Thursday, April 27, 2017

On the Harbor: 2017 Newport to Ensenada preview


This Friday April 28,2017 will mark the 70th Newport to Ensenada yacht race run by the Newport Ocean Sailing Association (NOSA). I stoped counting at thirty on how many of these race’s I have participated in.

So why do I continue to race year after year? Simple answer, because it is fun. Yes, there are the years that the forecast is dismal with the lack of wind and the thought of not finishing until Sunday afternoon leads to the question “Why do I do this to myself?” But then there are the years when I have finished on Friday night and have completed 135-mile course in less than 11 hours and I feel like an eight year old getting off Disneyland’s Mr. Toad’s Wild Ride for the first time.

In reflecting back over the years I have many exciting moments along with the “Tell me why we are still doing this race.” moments. The first memories that come to mind are the intoxicating ones for example when you are first leaving the harbor and you look down the jetty entrance and it is jammed with competitors like the 405 at 5:30 PM.

This is when it first kinds of hits you that we had better put on our game face and make sure we do not run into another boat before the start of the race. There are always many distractions, saying hello to old friends on other boats, the religious folks preaching through a hand held megaphone’s in boats that should not leave the breakwater. The photographer in a boat that looks like an old woody wagon.

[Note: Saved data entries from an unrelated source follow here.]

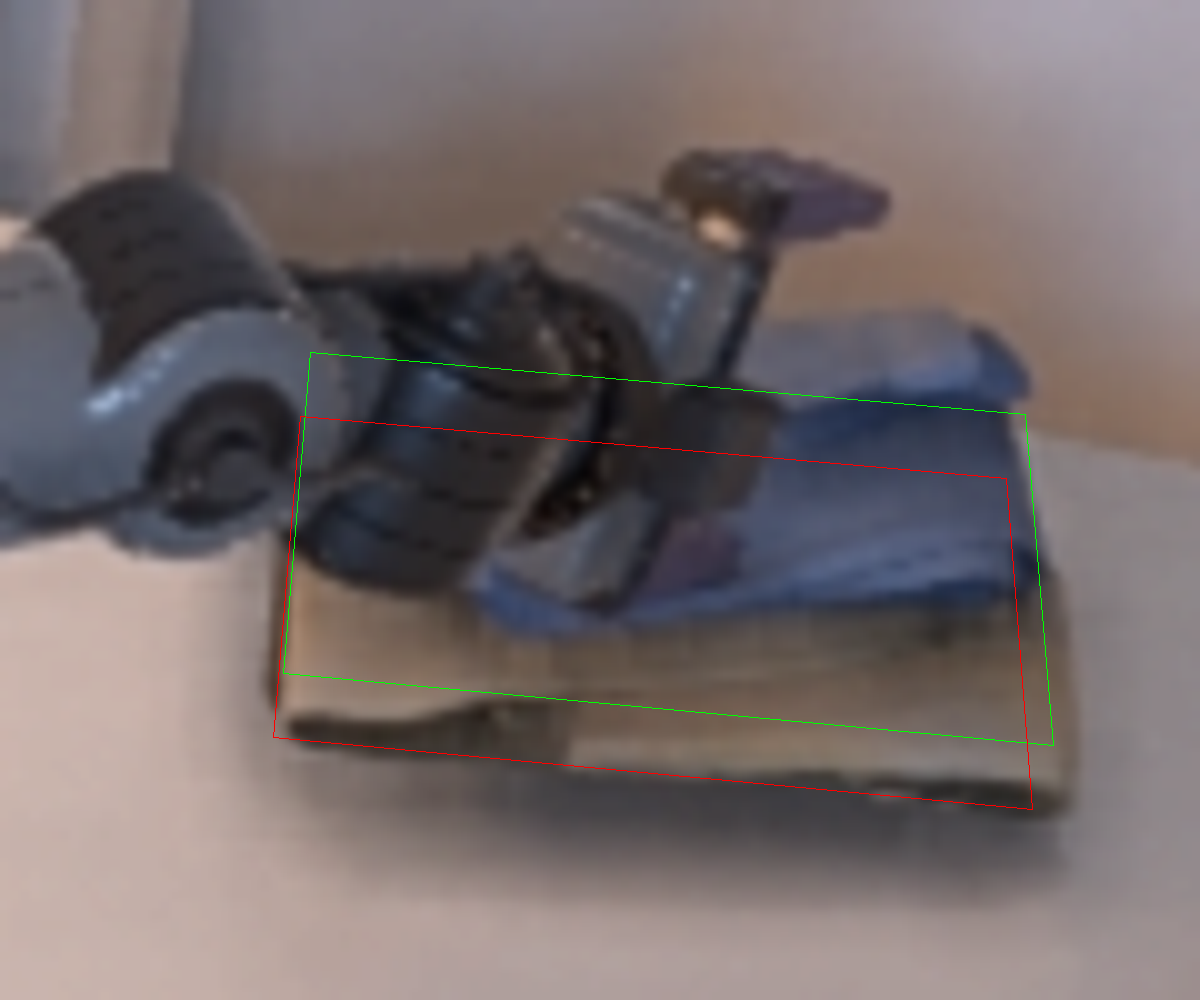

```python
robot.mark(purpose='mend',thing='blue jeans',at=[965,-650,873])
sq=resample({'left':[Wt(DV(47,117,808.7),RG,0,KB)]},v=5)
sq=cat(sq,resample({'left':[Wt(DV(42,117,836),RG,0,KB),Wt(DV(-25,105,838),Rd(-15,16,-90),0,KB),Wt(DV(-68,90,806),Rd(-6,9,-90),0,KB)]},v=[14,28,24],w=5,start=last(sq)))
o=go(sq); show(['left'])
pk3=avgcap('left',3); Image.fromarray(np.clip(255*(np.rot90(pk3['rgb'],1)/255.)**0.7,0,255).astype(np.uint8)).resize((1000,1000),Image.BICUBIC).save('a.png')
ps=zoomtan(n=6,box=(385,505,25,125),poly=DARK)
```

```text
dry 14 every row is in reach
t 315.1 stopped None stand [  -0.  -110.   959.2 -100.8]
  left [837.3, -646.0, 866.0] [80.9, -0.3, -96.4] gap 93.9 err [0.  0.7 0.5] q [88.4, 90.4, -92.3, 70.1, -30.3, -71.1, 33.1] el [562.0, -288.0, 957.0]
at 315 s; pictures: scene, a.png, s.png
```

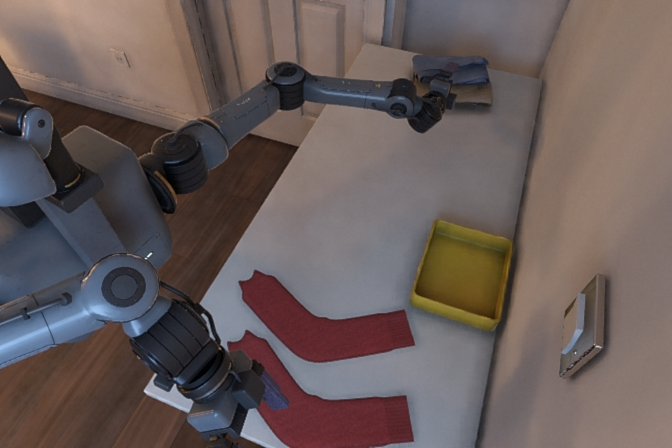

In all crowds you always find the characters. I recall one year a good friend showing up in a boat name “White Ford Bronco” and the crew were in OJ masks. You have the competitors that still have not gone to bed from previous night send off party. It only took me about the first seventeen years to figure out that maybe it was not such a great idea to party like the big dogs before heading out to sea the following morning. I can recall some doozies, not feeling at top performance, with a rolling sea state, no wind and the boat just slating back and forth for hours. It still sends a shiver down my body on what not to do before a race. Somehow, with time, it all works out and before you know it the race has started and the fleet thins out.


The forecast for this years race has us starting a “Mr. Toad’s Wild Ride” race with the wind projections toping out at thirty knots. I am writing this column 96 hours before the start of the race so no telling yet what we will really end up with. For fun let me try to describe what we will be doing aboard the Santa Cruz 50 Horizon should the wind fill in as forecasted.

You never want to get wet so I would see myself fully suited up in my foul weather gear and life harness already on before leaving the harbor. Make sure you have the reef lead through your main, this allows the main sail to be reduced in size, before you start just incase the weather turns to the extremes. Things will be intensified ten times at the starting line with all the traffic around. We will have our number 3 jib up, small headsail, and it looks like we will be heading well outside the Coronado Islands in an effort to stay in the wind longer. Normally with this much wind at the start one would take the straight line to the finish, unfortunately the wind is forecasted to dissipate to nothing sometime between 20:00 and 00:00.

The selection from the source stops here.